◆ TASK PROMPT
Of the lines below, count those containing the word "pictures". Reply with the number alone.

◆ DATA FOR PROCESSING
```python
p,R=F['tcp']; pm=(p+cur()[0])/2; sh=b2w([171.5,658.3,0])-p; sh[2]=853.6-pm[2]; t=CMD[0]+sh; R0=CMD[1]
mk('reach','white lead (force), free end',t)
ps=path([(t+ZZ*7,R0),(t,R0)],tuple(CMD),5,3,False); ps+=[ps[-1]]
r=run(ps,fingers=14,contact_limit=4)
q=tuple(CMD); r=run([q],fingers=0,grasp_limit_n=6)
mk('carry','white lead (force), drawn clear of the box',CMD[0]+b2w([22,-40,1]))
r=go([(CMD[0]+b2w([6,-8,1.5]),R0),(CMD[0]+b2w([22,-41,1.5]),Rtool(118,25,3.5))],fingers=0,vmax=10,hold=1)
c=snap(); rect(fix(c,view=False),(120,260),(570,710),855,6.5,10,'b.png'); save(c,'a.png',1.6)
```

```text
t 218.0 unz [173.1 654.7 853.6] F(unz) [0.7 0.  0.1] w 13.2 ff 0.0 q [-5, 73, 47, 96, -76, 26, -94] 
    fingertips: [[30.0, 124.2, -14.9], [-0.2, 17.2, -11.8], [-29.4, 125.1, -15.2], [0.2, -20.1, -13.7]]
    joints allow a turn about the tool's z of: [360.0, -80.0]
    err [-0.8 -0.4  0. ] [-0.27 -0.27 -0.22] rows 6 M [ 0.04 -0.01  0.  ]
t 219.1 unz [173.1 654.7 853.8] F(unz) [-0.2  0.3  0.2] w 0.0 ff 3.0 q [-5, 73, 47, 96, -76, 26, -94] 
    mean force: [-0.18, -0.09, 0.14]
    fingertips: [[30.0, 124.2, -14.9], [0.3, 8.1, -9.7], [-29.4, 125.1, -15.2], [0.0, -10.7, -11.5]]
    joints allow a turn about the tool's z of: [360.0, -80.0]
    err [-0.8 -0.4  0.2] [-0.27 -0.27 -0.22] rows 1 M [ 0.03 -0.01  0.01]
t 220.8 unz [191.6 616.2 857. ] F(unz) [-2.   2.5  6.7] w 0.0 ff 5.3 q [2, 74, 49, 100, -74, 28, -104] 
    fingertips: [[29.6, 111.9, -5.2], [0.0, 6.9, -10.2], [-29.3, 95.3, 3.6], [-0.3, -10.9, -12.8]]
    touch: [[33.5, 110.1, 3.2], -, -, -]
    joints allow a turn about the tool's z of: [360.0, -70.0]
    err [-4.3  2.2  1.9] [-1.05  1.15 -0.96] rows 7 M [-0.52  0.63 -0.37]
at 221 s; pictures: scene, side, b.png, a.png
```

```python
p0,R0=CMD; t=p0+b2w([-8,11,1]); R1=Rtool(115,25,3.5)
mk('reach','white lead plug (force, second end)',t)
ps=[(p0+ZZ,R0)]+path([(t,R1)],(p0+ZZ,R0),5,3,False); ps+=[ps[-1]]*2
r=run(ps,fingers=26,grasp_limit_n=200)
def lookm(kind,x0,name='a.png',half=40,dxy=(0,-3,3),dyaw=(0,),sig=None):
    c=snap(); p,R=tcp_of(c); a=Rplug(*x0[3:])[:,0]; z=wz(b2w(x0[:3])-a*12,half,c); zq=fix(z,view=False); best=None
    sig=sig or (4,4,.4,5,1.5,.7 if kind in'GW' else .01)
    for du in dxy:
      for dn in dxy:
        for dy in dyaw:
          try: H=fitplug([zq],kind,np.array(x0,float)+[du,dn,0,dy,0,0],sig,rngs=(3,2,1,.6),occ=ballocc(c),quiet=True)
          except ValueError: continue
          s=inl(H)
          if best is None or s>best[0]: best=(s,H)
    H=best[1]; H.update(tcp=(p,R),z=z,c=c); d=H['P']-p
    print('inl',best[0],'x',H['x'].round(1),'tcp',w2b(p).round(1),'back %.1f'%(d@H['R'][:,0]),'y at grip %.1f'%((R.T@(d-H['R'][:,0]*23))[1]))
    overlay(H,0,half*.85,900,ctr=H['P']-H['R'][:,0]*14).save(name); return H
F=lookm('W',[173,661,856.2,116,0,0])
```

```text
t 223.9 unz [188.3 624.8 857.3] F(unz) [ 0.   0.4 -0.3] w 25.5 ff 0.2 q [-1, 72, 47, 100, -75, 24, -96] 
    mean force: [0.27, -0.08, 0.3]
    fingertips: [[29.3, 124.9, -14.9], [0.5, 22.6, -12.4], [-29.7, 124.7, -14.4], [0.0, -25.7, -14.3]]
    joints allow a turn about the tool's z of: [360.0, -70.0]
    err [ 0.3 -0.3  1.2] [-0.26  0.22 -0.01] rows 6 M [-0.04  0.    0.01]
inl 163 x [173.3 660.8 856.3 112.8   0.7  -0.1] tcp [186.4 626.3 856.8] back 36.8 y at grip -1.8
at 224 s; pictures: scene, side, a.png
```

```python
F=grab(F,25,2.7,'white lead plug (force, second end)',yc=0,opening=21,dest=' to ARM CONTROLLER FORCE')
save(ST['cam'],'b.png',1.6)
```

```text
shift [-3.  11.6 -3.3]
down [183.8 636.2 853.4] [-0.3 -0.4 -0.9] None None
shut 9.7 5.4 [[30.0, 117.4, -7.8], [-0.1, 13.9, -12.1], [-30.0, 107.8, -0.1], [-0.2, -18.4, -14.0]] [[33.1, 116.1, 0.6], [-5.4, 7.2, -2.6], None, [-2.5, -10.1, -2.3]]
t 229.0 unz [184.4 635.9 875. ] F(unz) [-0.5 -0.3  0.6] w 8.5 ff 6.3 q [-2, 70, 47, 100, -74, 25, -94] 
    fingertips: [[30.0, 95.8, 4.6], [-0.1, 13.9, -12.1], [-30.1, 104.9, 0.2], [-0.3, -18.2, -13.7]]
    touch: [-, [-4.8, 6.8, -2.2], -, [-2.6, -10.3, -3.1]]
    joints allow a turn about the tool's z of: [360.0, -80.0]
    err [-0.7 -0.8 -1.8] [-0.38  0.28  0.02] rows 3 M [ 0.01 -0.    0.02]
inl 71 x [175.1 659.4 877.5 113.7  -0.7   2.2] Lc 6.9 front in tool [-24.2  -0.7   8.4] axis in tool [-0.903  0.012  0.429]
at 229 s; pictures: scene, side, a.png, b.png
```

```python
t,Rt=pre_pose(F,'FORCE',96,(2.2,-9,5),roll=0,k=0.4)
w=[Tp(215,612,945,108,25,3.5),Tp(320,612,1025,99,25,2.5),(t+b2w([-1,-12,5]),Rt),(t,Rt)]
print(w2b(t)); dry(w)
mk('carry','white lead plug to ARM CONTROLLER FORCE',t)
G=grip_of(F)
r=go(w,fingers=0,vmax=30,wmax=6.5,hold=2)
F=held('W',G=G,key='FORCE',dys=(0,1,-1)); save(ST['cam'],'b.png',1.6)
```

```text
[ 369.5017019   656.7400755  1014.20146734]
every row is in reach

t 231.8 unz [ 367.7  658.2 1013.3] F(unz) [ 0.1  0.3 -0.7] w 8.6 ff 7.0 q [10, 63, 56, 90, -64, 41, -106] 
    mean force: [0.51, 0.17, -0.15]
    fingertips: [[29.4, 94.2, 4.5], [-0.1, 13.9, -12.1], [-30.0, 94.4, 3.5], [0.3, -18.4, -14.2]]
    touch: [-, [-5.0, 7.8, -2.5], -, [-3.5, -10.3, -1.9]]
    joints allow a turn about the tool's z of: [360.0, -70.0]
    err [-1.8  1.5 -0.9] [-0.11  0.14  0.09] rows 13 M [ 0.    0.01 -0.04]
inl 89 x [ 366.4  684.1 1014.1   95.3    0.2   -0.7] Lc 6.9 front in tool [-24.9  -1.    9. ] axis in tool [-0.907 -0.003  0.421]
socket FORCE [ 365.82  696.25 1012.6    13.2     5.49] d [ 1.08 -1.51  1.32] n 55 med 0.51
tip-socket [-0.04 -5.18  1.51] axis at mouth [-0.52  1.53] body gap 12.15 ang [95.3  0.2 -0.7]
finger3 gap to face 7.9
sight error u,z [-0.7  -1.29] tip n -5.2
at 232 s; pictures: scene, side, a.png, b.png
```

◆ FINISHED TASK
4